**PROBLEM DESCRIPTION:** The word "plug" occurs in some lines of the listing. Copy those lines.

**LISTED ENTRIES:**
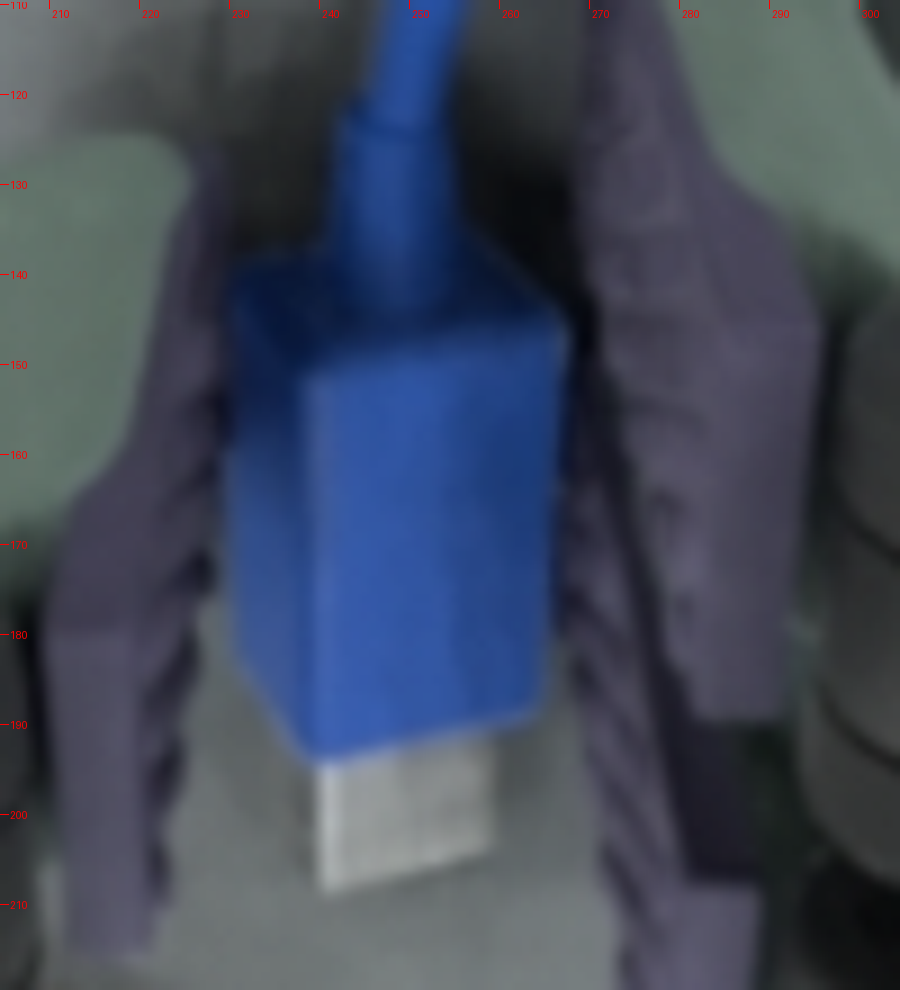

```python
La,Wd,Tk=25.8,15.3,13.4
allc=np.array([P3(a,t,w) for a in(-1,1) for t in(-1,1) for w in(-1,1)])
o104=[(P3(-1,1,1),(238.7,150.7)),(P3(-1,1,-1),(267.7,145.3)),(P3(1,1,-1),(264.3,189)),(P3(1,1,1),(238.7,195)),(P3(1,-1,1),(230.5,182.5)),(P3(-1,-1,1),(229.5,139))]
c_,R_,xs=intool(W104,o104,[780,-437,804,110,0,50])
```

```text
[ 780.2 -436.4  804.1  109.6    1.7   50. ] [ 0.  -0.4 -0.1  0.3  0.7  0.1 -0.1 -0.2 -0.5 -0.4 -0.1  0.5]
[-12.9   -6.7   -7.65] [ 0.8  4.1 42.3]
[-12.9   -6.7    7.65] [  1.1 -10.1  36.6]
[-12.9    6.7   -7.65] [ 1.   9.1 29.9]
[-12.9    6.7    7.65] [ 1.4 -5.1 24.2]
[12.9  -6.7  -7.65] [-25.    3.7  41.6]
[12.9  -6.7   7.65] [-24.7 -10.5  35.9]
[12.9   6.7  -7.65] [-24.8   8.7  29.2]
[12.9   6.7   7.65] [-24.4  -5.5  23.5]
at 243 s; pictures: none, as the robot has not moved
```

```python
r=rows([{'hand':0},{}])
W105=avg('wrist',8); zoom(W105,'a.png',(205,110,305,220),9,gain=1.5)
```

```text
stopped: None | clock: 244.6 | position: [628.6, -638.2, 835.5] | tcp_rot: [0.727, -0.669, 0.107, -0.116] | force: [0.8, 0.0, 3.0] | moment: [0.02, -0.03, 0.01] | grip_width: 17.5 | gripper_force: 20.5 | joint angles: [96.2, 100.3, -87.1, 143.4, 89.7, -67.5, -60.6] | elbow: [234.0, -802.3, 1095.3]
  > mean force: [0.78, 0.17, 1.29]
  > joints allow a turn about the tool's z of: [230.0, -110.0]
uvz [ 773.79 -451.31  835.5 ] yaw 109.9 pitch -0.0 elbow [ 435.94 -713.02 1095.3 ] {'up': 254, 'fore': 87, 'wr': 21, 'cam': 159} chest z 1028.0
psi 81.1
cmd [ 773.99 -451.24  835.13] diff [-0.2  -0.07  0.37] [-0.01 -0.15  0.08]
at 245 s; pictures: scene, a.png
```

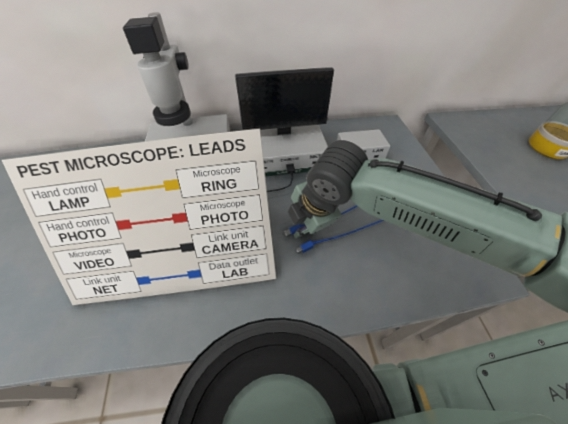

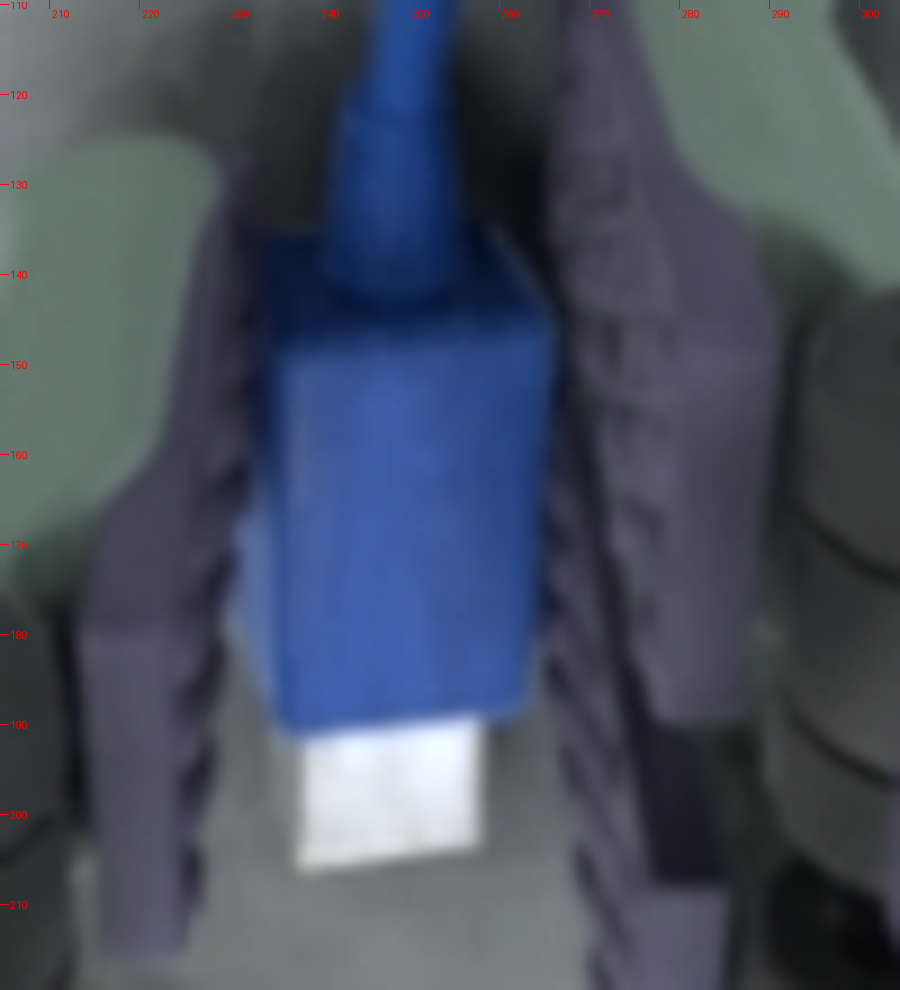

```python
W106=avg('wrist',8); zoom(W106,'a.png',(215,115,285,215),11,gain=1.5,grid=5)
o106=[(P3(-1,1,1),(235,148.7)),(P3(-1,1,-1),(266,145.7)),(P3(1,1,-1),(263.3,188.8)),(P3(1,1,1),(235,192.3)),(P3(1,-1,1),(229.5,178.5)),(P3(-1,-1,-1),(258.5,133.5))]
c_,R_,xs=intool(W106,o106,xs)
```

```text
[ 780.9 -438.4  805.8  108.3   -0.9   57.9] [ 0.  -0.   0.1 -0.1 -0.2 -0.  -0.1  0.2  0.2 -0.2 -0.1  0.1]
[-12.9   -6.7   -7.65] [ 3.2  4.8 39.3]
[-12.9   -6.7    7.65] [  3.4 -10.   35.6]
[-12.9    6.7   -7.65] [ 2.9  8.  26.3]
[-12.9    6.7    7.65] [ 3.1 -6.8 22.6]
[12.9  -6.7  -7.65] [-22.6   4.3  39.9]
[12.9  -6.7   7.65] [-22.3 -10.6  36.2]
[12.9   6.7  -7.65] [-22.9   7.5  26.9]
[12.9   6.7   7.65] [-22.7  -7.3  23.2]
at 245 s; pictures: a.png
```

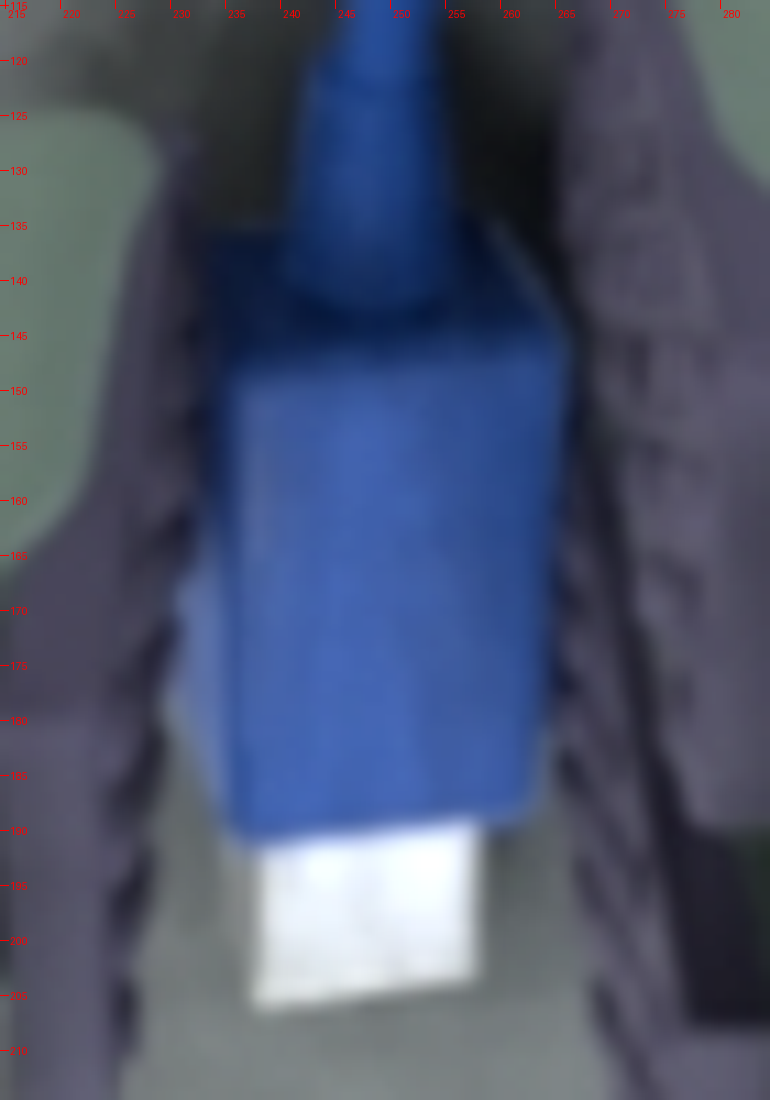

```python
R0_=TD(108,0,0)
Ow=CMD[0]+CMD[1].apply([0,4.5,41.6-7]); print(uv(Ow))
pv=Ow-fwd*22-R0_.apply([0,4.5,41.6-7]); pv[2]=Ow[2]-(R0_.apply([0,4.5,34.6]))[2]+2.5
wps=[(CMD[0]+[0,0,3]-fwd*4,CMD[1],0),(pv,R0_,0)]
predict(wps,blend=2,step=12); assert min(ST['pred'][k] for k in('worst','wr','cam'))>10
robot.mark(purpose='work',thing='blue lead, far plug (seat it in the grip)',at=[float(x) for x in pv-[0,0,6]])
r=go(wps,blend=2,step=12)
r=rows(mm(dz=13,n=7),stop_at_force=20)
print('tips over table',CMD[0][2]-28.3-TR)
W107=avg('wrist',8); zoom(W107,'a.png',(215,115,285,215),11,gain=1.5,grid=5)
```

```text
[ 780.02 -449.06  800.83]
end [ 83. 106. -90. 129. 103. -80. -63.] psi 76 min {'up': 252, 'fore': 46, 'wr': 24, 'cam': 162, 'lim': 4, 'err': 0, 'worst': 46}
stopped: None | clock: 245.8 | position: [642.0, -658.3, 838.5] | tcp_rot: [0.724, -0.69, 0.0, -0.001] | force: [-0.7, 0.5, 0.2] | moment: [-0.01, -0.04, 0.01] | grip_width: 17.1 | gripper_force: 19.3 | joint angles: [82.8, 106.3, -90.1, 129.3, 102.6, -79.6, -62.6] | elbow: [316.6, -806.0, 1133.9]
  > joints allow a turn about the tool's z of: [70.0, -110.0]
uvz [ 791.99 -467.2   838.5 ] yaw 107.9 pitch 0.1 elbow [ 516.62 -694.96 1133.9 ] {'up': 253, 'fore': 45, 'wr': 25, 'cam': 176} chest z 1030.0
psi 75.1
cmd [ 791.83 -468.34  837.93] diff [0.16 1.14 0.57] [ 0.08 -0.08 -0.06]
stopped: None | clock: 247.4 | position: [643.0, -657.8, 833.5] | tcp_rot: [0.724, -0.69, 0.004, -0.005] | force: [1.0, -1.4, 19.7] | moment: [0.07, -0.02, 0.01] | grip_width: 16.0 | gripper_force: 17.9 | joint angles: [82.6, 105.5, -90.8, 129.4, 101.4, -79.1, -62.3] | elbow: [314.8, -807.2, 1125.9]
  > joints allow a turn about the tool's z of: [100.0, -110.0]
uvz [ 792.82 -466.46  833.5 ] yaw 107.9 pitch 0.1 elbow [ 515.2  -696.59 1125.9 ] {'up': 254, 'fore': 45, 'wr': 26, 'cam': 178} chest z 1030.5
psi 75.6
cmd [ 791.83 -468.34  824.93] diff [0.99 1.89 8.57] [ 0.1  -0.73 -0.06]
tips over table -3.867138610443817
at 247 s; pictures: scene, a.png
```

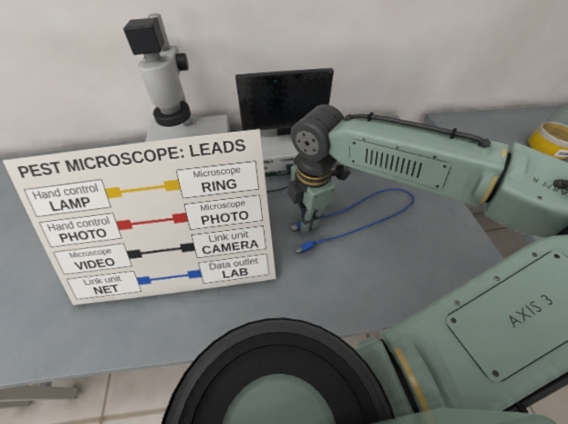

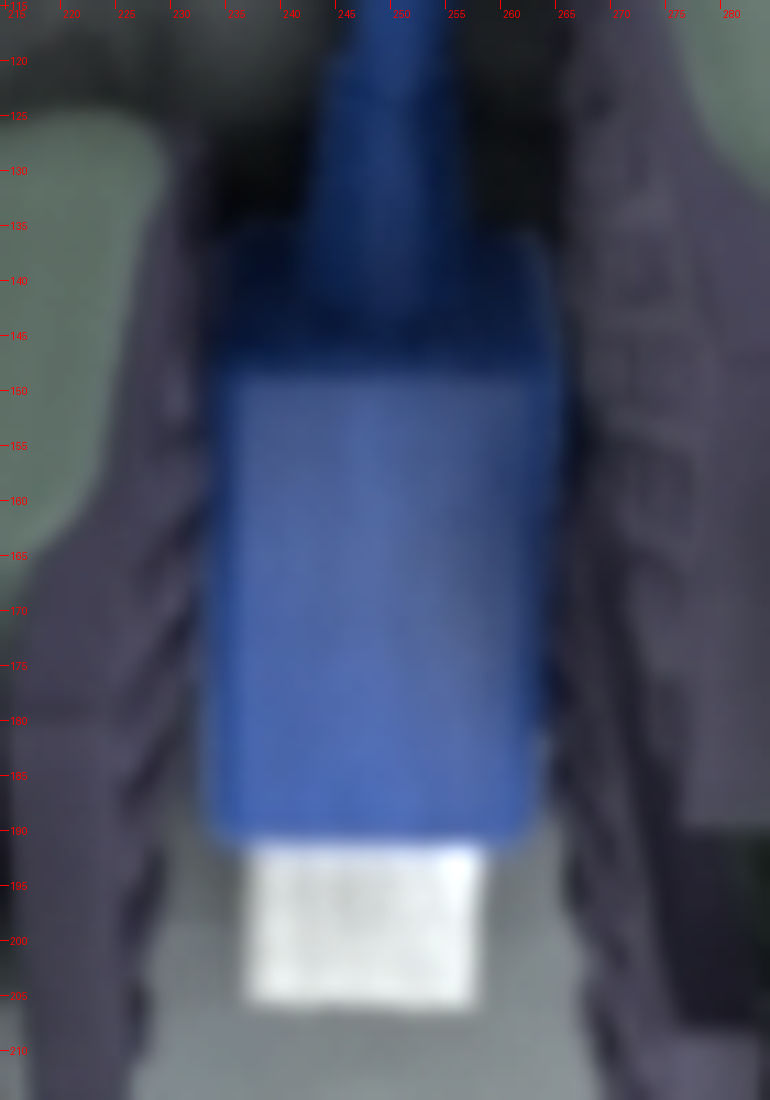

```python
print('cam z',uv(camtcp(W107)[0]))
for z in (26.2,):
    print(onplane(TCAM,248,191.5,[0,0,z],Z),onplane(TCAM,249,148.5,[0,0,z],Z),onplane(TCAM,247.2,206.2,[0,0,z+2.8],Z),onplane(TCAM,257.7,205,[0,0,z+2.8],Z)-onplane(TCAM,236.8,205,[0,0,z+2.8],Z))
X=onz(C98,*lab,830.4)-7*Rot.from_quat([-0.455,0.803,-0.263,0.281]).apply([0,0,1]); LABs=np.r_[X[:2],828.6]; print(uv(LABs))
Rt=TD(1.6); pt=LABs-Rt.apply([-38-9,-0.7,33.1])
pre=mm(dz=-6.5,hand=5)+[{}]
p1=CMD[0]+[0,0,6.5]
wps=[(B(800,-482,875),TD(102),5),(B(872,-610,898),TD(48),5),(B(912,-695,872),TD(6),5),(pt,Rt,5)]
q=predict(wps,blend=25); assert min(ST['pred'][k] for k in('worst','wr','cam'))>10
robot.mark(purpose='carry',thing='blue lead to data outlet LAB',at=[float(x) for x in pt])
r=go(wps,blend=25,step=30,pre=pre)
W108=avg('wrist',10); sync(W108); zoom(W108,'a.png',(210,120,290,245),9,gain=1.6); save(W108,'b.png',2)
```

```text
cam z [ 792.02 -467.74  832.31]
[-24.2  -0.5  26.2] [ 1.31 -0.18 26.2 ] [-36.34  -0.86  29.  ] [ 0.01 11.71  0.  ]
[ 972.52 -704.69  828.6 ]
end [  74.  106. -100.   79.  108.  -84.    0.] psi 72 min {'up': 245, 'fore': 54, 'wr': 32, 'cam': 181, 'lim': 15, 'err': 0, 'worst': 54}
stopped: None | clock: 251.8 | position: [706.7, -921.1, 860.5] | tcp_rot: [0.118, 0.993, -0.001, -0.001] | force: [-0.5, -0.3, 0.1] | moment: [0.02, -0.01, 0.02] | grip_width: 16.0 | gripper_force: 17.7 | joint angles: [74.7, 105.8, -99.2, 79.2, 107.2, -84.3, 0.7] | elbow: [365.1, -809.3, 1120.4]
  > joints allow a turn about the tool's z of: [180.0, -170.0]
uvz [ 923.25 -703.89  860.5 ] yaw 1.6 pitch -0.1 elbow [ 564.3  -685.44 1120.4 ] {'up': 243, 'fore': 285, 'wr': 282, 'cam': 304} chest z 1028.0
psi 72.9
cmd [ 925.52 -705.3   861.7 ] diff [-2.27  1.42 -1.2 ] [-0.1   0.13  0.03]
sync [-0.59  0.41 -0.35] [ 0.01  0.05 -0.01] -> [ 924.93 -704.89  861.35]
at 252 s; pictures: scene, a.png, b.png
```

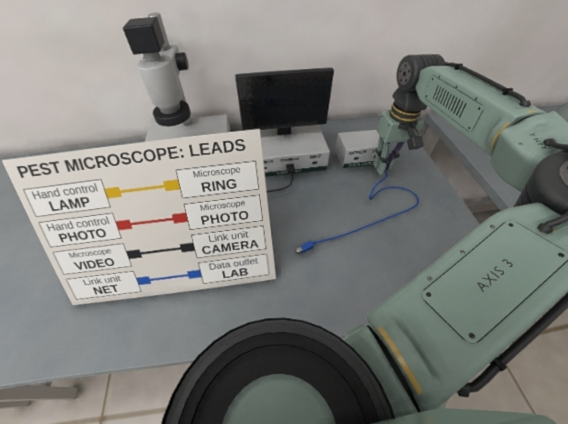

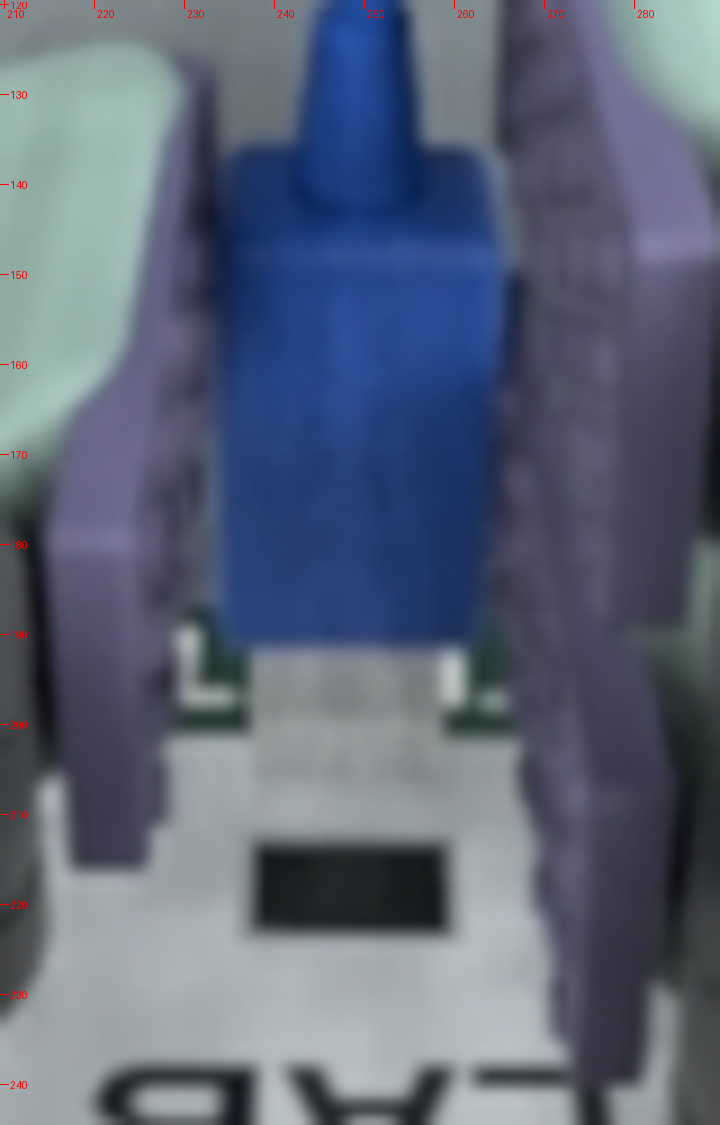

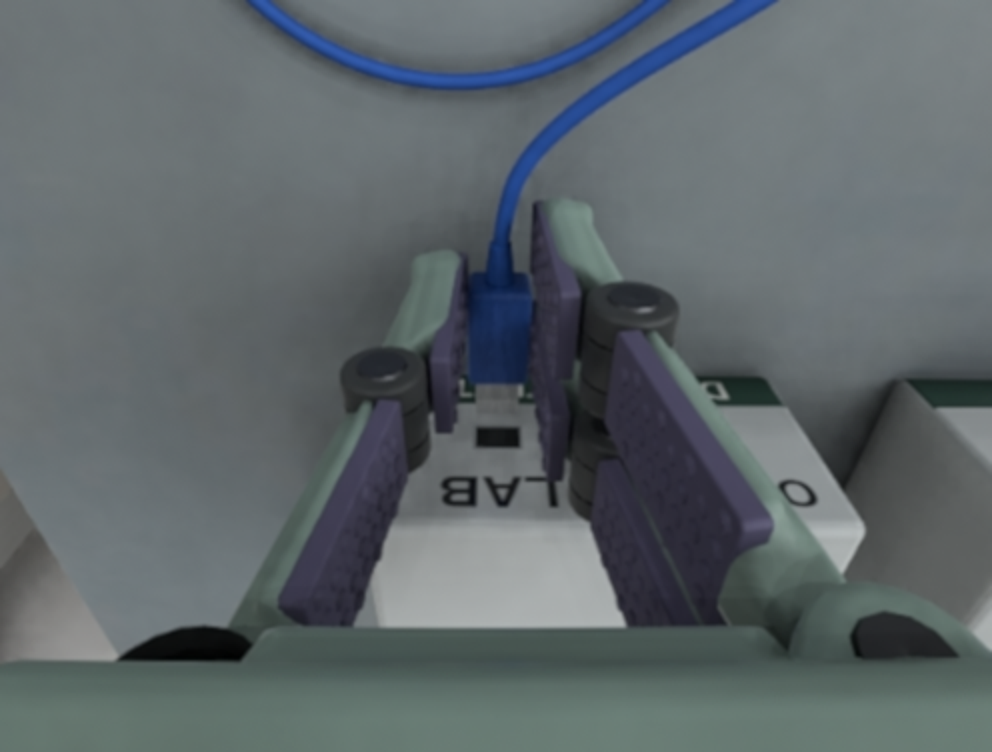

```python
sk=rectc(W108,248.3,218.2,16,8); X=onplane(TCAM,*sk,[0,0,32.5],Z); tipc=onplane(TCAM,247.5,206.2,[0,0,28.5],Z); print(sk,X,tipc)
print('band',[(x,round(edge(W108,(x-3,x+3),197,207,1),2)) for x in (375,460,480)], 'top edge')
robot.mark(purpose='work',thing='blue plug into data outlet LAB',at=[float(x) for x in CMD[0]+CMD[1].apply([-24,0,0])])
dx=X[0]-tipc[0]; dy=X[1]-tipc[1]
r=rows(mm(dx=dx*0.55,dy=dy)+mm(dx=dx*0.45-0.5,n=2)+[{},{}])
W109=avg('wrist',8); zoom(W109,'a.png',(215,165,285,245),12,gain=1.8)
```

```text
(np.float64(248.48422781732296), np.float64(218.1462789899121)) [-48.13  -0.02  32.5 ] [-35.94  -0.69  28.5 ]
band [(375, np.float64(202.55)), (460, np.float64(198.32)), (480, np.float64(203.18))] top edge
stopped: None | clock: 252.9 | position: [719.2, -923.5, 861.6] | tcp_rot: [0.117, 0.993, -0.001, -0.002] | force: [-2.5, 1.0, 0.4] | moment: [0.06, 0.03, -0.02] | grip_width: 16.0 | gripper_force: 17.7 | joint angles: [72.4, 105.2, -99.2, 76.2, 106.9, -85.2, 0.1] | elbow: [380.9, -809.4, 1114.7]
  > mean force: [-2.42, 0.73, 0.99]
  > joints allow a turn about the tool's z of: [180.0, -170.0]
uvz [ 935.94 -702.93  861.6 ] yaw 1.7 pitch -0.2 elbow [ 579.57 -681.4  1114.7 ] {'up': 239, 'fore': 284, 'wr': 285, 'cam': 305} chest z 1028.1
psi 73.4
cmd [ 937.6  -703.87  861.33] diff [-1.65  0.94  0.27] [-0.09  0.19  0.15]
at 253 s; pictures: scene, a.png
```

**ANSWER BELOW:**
robot.mark(purpose='work',thing='blue lead, far plug (seat it in the grip)',at=[float(x) for x in pv-[0,0,6]])
robot.mark(purpose='work',thing='blue plug into data outlet LAB',at=[float(x) for x in CMD[0]+CMD[1].apply([-24,0,0])])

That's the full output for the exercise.